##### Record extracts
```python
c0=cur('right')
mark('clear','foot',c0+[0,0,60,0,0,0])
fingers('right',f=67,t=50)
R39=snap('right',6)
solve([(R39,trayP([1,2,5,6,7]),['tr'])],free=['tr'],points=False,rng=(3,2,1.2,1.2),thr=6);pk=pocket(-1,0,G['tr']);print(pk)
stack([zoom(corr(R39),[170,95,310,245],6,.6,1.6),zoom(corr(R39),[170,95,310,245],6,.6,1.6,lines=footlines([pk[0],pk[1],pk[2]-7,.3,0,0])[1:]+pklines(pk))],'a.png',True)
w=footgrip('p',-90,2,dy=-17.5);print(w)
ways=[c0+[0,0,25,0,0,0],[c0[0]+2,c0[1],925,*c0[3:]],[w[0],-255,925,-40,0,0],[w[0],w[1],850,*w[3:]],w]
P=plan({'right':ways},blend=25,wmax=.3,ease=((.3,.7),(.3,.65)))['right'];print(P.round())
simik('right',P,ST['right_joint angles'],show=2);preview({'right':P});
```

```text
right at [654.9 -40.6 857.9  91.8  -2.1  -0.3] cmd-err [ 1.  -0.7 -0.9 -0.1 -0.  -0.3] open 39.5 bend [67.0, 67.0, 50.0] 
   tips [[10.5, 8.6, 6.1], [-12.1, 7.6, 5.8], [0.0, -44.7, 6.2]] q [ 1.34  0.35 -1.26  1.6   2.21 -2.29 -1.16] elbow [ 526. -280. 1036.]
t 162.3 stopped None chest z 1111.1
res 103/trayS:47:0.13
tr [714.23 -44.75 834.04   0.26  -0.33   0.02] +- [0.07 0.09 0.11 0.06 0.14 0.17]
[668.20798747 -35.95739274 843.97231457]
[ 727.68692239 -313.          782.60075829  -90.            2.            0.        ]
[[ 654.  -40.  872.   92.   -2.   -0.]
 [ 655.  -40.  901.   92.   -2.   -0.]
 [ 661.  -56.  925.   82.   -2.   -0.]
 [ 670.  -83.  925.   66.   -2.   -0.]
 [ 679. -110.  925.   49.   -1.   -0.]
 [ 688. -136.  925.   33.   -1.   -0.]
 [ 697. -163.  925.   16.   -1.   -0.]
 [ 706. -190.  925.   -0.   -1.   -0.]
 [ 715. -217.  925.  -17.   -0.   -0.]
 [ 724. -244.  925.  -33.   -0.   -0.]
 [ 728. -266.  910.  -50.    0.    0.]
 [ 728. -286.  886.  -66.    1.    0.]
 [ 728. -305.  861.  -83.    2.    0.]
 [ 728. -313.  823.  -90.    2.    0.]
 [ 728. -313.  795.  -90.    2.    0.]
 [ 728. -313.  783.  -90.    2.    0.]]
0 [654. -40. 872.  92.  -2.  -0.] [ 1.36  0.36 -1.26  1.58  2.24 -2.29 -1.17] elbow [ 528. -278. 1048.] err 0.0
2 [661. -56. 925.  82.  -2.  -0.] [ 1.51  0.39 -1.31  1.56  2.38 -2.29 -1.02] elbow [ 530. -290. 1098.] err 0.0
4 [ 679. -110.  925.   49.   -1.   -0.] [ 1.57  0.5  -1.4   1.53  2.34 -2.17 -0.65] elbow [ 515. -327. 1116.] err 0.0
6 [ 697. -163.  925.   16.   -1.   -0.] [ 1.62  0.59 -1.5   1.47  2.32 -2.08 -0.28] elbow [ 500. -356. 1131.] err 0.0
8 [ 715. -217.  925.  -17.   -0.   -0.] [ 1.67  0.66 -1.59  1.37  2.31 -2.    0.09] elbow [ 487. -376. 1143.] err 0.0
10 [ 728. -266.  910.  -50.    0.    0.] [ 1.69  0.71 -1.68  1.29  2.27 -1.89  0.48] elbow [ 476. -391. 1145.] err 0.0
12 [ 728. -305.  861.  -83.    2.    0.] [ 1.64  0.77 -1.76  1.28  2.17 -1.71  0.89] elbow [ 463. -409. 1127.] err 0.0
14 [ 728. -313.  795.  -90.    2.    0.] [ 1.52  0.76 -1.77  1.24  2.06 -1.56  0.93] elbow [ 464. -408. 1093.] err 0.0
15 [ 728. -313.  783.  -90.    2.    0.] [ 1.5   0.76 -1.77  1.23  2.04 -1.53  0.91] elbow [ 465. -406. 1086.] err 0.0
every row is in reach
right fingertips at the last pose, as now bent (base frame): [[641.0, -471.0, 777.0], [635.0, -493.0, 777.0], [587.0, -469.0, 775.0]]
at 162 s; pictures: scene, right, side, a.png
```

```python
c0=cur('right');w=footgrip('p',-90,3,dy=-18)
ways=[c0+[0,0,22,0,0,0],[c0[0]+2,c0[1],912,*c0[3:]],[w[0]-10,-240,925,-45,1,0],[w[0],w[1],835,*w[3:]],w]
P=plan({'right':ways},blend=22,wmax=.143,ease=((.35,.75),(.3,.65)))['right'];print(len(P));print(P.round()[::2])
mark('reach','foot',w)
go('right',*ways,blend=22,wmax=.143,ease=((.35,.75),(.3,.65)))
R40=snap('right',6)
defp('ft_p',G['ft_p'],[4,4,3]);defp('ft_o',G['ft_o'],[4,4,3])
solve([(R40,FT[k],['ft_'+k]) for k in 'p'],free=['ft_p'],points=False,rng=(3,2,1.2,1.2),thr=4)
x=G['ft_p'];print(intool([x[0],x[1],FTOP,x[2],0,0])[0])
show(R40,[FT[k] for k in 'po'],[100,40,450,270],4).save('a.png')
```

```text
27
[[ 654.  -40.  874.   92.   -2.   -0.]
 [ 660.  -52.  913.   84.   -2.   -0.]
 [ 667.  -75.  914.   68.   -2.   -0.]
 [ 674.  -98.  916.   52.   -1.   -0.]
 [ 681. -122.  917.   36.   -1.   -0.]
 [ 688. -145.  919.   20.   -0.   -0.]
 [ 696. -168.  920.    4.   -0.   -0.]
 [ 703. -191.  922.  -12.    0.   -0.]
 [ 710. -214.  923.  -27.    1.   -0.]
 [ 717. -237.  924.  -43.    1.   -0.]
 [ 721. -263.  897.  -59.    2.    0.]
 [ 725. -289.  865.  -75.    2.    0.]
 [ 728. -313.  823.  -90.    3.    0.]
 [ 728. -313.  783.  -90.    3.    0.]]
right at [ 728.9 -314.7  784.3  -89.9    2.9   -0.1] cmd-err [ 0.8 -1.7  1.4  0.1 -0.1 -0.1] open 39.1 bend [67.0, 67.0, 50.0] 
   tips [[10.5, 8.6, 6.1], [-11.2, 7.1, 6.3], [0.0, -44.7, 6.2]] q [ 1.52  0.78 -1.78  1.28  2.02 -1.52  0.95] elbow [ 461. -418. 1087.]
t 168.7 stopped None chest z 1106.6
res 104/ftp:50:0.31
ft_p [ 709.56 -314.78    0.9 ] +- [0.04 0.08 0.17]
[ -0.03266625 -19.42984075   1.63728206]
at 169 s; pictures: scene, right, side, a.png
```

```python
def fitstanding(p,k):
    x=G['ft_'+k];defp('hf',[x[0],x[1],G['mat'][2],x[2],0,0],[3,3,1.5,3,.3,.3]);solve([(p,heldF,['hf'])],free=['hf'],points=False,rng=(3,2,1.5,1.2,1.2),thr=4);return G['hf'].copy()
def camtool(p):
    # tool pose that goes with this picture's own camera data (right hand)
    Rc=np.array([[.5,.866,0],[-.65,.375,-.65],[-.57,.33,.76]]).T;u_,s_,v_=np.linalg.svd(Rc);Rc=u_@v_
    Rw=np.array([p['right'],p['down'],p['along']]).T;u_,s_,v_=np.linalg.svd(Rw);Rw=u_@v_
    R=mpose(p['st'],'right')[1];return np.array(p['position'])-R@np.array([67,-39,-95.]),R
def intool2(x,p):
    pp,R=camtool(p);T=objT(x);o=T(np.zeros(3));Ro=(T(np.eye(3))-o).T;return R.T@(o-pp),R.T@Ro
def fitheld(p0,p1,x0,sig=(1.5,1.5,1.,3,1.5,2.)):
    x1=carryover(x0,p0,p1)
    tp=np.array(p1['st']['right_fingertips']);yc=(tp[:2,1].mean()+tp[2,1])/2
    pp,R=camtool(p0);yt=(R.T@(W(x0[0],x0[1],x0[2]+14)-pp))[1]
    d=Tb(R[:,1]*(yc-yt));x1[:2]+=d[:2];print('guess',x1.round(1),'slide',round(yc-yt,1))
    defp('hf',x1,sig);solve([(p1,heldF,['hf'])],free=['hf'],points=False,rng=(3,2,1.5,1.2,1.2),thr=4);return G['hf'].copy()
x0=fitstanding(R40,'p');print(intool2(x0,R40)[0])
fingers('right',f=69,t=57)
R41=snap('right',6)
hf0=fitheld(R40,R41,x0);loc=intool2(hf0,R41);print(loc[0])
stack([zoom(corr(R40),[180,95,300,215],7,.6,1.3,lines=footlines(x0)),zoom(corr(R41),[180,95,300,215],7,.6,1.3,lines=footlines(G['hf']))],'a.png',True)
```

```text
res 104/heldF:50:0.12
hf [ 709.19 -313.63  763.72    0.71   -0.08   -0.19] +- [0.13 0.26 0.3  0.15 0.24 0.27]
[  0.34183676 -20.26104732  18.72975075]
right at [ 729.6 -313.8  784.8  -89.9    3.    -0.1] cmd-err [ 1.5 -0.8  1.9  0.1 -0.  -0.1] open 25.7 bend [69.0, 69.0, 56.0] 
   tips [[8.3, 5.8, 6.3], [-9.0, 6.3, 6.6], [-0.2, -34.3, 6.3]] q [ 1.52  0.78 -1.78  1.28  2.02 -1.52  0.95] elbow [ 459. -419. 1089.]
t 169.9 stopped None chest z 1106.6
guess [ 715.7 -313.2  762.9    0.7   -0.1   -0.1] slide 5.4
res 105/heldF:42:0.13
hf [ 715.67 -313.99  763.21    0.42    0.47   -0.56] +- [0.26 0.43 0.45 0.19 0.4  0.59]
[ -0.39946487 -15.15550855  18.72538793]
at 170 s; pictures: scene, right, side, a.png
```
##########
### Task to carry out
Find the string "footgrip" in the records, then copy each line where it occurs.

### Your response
w=footgrip('p',-90,2,dy=-17.5);print(w)
c0=cur('right');w=footgrip('p',-90,3,dy=-18)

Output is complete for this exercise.